Quand l’agriculture biologique fait la rencontre des intérêts corporatistes

Un récent reportage diffusé par La semaine verte dressait un portrait cru de l’accaparement des principes de l’agriculture biologique par les intérêts corporatistes à l’échelle globale. Peu d’années auparavant, l’arrimage des valeurs écologiques aux pratiques culturales était un souci généralement prêté à une frange paysanne marginalisée («un truc de hippies» pour reprendre les mots du reportage). Devant ces faits, il nous apparaît manifeste que cette industrialisation du secteur bioalimentaire, lorsque reprise par l’industrie capitaliste, continue d’orienter le système agroalimentaire vers le mur de la non-durabilité.

Image tirée du reportage de La semaine verte

Le soudain attrait pour les produits alimentaires biologiques a provoqué l’apparition d’une niche de consommatrices et consommateurs aux besoins particuliers, prête à assumer le gros prix pour des aliments soustraits à la dispersion d’intrants chimiques.
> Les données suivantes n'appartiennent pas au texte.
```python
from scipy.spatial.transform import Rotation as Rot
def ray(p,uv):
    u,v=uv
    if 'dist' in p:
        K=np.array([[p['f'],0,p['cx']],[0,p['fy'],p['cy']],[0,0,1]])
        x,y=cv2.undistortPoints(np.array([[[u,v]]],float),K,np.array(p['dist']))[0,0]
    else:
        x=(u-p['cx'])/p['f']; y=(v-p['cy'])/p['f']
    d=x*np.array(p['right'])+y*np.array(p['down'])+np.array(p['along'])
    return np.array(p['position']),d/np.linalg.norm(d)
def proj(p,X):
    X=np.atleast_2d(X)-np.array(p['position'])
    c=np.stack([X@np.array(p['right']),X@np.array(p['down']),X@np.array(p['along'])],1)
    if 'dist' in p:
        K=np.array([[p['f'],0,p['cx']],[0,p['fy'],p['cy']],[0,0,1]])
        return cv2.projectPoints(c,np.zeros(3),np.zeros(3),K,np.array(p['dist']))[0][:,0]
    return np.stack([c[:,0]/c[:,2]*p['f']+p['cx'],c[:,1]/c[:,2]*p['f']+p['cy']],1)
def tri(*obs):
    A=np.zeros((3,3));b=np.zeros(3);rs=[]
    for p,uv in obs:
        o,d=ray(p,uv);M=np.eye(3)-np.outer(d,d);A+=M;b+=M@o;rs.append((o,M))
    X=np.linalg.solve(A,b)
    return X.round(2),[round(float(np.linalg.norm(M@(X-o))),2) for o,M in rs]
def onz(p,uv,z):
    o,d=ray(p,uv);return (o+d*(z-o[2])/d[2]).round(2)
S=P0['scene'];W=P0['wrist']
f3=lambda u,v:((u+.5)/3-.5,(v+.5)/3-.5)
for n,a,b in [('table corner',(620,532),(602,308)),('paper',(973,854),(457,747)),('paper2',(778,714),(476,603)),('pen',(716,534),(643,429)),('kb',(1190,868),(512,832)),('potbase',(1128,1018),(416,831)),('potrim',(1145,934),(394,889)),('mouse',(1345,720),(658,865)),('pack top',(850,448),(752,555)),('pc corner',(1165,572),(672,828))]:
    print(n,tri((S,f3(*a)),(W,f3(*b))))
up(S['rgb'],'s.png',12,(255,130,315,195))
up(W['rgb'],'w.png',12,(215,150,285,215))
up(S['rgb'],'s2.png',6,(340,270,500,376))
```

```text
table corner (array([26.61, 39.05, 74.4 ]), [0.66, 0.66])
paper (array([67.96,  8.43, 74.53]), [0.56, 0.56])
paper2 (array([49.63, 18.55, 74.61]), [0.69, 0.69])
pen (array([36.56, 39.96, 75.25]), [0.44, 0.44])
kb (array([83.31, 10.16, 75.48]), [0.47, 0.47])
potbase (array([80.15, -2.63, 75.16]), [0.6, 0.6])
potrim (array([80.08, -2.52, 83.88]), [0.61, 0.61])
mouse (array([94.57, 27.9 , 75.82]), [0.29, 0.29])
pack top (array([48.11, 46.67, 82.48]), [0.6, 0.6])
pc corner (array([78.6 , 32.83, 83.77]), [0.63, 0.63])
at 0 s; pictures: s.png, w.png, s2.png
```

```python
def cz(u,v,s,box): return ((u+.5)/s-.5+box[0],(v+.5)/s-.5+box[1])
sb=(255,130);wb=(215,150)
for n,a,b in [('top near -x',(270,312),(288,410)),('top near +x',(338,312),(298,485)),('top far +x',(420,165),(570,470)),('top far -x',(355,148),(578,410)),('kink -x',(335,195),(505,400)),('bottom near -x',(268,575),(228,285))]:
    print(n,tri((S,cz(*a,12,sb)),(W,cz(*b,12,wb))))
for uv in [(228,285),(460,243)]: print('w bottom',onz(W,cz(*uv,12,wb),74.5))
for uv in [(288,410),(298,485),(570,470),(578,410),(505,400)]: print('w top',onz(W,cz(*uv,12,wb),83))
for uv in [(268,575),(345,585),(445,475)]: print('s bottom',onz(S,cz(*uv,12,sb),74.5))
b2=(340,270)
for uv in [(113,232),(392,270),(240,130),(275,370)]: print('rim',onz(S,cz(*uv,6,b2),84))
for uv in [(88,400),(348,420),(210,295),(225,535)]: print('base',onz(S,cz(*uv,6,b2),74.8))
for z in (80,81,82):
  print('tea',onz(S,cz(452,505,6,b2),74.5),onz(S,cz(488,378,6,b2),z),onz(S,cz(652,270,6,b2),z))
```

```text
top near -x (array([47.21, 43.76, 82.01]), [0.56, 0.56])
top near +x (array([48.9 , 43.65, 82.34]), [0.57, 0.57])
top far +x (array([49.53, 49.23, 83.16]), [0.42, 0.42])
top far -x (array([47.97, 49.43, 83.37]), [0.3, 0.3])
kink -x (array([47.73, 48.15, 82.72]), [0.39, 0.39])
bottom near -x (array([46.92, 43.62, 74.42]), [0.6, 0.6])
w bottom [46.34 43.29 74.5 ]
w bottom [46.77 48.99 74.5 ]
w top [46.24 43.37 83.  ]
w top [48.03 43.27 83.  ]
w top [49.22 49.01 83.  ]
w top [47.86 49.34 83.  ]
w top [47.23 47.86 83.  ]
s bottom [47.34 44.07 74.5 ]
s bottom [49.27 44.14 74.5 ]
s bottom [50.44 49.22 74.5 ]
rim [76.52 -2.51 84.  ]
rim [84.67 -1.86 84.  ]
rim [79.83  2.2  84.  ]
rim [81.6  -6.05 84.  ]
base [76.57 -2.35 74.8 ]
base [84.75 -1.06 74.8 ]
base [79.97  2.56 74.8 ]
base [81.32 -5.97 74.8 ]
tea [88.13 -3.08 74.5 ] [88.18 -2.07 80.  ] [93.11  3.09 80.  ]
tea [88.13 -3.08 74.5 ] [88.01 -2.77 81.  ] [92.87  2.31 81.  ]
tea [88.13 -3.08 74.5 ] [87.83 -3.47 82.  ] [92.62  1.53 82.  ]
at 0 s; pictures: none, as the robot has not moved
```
Cette niche, à l’origine d’un lucratif marché actuellement évalué à plus de 90 milliards de dollars américains, s’avère ainsi être une source considérable de profits. Elle oriente dorénavant la stratégie commerciale de géants de l’agroalimentaire, qui appliquent désormais le modèle de l’agriculture industrielle à l’agriculture biologique. Et au Québec, la nouvelle politique bioalimentaire entend vouloir doubler la production «biologique» sur le territoire d’ici 2025.